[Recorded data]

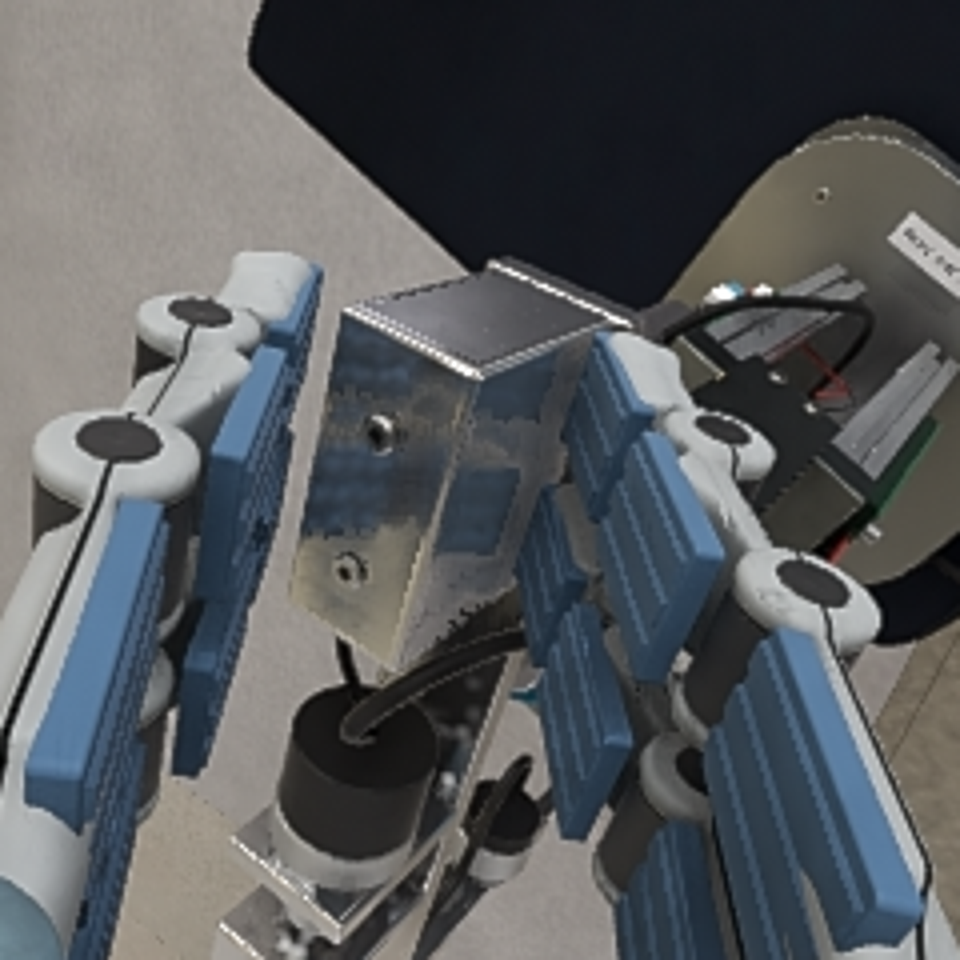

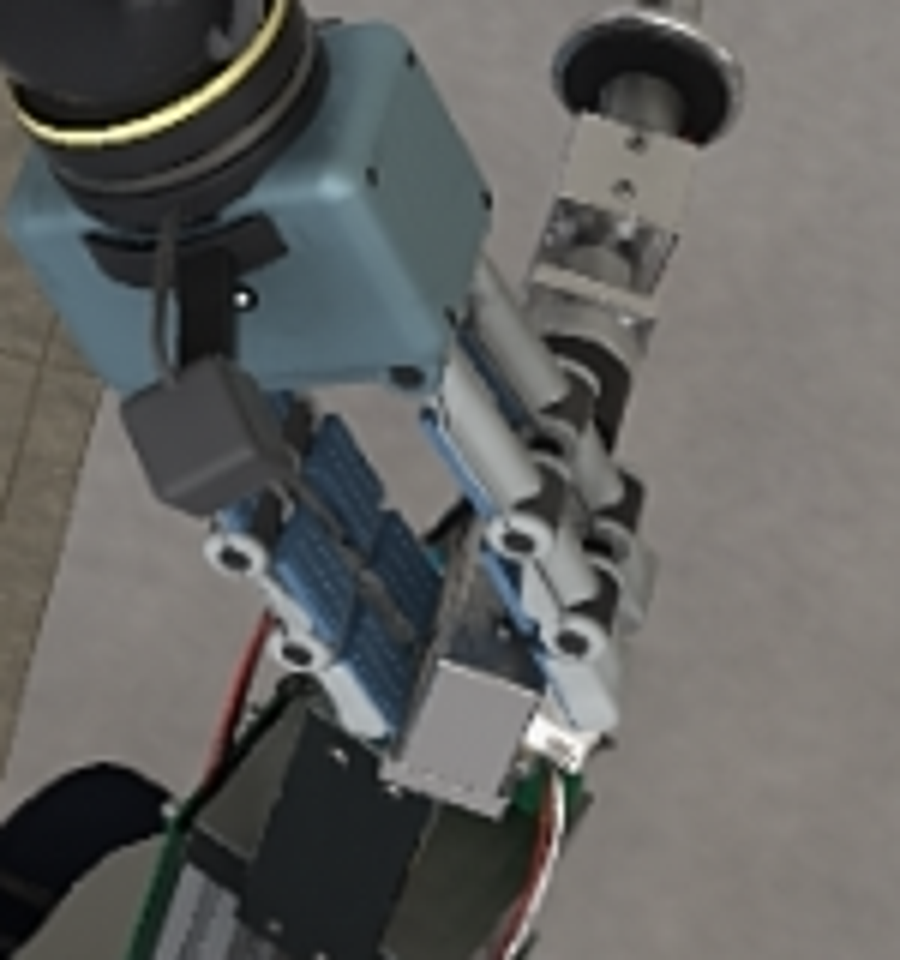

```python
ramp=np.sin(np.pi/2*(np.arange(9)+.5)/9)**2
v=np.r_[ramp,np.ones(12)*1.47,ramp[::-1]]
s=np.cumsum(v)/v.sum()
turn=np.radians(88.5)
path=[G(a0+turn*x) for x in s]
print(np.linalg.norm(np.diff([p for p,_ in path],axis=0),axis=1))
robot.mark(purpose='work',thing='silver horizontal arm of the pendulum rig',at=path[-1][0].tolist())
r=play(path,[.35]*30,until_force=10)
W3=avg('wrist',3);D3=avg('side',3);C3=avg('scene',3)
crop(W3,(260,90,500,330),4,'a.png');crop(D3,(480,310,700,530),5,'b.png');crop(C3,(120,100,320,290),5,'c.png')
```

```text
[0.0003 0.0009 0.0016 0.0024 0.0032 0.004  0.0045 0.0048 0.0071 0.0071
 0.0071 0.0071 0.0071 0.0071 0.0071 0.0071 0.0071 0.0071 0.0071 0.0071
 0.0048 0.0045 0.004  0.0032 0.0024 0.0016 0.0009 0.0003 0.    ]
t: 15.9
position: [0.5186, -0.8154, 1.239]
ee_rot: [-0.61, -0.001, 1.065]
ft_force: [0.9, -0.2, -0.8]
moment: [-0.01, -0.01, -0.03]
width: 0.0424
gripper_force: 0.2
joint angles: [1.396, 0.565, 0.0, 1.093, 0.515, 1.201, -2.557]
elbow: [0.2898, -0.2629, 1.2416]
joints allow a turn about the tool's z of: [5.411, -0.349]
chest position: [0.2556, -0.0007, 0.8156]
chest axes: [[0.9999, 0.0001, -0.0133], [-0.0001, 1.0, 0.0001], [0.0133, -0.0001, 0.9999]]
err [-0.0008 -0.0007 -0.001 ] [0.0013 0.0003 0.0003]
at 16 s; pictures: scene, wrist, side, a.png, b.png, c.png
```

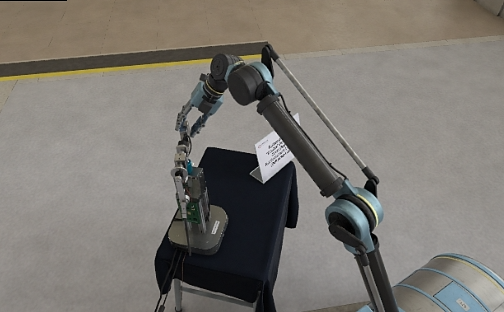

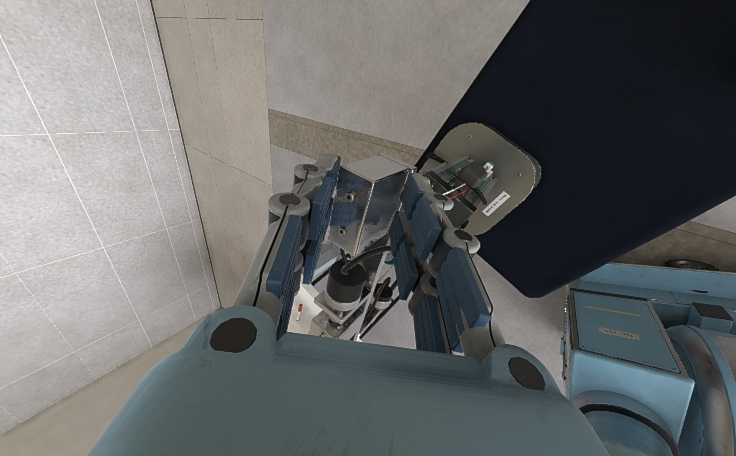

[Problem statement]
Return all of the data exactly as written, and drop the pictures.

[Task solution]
```python
ramp=np.sin(np.pi/2*(np.arange(9)+.5)/9)**2
v=np.r_[ramp,np.ones(12)*1.47,ramp[::-1]]
s=np.cumsum(v)/v.sum()
turn=np.radians(88.5)
path=[G(a0+turn*x) for x in s]
print(np.linalg.norm(np.diff([p for p,_ in path],axis=0),axis=1))
robot.mark(purpose='work',thing='silver horizontal arm of the pendulum rig',at=path[-1][0].tolist())
r=play(path,[.35]*30,until_force=10)
W3=avg('wrist',3);D3=avg('side',3);C3=avg('scene',3)
crop(W3,(260,90,500,330),4,'a.png');crop(D3,(480,310,700,530),5,'b.png');crop(C3,(120,100,320,290),5,'c.png')
```

```text
[0.0003 0.0009 0.0016 0.0024 0.0032 0.004  0.0045 0.0048 0.0071 0.0071
 0.0071 0.0071 0.0071 0.0071 0.0071 0.0071 0.0071 0.0071 0.0071 0.0071
 0.0048 0.0045 0.004  0.0032 0.0024 0.0016 0.0009 0.0003 0.    ]
t: 15.9
position: [0.5186, -0.8154, 1.239]
ee_rot: [-0.61, -0.001, 1.065]
ft_force: [0.9, -0.2, -0.8]
moment: [-0.01, -0.01, -0.03]
width: 0.0424
gripper_force: 0.2
joint angles: [1.396, 0.565, 0.0, 1.093, 0.515, 1.201, -2.557]
elbow: [0.2898, -0.2629, 1.2416]
joints allow a turn about the tool's z of: [5.411, -0.349]
chest position: [0.2556, -0.0007, 0.8156]
chest axes: [[0.9999, 0.0001, -0.0133], [-0.0001, 1.0, 0.0001], [0.0133, -0.0001, 0.9999]]
err [-0.0008 -0.0007 -0.001 ] [0.0013 0.0003 0.0003]
at 16 s; pictures: scene, wrist, side, a.png, b.png, c.png
```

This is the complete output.